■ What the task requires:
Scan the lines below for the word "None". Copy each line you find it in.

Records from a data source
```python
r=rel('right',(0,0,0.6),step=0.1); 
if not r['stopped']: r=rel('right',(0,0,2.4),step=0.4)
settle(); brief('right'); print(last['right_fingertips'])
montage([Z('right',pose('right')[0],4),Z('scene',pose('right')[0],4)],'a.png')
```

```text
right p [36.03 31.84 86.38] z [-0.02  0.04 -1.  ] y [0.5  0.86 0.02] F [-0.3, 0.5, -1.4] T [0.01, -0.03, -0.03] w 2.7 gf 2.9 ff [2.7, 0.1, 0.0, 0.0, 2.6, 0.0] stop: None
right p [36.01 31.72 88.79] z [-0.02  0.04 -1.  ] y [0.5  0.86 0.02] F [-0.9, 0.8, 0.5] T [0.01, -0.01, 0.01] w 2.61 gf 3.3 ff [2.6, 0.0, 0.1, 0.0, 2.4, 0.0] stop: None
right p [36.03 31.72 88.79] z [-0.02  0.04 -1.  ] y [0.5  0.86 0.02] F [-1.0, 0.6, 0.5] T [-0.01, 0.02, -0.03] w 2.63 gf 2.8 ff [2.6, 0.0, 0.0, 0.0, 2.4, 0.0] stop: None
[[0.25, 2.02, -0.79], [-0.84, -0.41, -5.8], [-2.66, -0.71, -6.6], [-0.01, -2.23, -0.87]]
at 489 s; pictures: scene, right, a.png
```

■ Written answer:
right p [36.03 31.84 86.38] z [-0.02  0.04 -1.  ] y [0.5  0.86 0.02] F [-0.3, 0.5, -1.4] T [0.01, -0.03, -0.03] w 2.7 gf 2.9 ff [2.7, 0.1, 0.0, 0.0, 2.6, 0.0] stop: None
right p [36.01 31.72 88.79] z [-0.02  0.04 -1.  ] y [0.5  0.86 0.02] F [-0.9, 0.8, 0.5] T [0.01, -0.01, 0.01] w 2.61 gf 3.3 ff [2.6, 0.0, 0.1, 0.0, 2.4, 0.0] stop: None
right p [36.03 31.72 88.79] z [-0.02  0.04 -1.  ] y [0.5  0.86 0.02] F [-1.0, 0.6, 0.5] T [-0.01, 0.02, -0.03] w 2.63 gf 2.8 ff [2.6, 0.0, 0.0, 0.0, 2.4, 0.0] stop: None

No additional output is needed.